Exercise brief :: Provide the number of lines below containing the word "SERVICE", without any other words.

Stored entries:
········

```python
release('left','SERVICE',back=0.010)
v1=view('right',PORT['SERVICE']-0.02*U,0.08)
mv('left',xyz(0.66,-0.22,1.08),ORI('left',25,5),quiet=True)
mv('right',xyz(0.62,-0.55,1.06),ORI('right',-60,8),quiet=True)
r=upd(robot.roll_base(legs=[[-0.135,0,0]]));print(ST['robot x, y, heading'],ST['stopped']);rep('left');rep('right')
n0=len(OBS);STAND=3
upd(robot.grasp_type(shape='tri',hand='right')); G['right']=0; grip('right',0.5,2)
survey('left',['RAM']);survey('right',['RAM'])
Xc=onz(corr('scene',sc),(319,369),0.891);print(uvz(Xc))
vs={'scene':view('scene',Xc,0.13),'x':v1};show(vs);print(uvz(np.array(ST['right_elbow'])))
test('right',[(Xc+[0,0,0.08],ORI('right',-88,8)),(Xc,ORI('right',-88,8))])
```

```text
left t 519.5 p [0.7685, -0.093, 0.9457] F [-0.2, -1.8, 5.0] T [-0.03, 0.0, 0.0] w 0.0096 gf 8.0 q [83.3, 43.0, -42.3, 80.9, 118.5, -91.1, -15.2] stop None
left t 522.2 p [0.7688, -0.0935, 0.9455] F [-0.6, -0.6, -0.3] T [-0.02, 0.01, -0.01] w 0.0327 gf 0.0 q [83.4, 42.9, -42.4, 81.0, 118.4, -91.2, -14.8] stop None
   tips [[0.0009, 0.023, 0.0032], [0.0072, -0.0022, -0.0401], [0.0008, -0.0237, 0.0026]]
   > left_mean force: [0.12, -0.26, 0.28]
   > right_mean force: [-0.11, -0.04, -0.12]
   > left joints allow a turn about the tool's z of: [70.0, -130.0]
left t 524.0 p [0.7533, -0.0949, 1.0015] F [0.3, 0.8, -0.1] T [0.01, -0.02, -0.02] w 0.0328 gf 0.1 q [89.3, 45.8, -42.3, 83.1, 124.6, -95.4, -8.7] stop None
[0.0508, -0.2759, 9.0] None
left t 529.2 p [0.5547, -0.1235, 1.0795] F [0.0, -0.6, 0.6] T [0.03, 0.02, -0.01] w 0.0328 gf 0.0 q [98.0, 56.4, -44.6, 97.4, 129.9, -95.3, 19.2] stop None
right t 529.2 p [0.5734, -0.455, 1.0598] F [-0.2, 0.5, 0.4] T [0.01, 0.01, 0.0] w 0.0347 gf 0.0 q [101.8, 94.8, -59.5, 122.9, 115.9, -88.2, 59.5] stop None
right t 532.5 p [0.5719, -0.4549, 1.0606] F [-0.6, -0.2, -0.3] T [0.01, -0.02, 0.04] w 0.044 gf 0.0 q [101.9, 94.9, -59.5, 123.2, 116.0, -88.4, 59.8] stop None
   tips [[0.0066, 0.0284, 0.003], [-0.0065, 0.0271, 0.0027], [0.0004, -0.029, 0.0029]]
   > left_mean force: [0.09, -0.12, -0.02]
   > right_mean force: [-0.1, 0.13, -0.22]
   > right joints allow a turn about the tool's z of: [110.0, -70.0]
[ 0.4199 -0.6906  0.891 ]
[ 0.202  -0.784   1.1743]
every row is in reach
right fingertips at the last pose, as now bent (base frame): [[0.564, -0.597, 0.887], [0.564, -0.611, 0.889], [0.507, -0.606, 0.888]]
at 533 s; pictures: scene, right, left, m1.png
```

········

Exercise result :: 2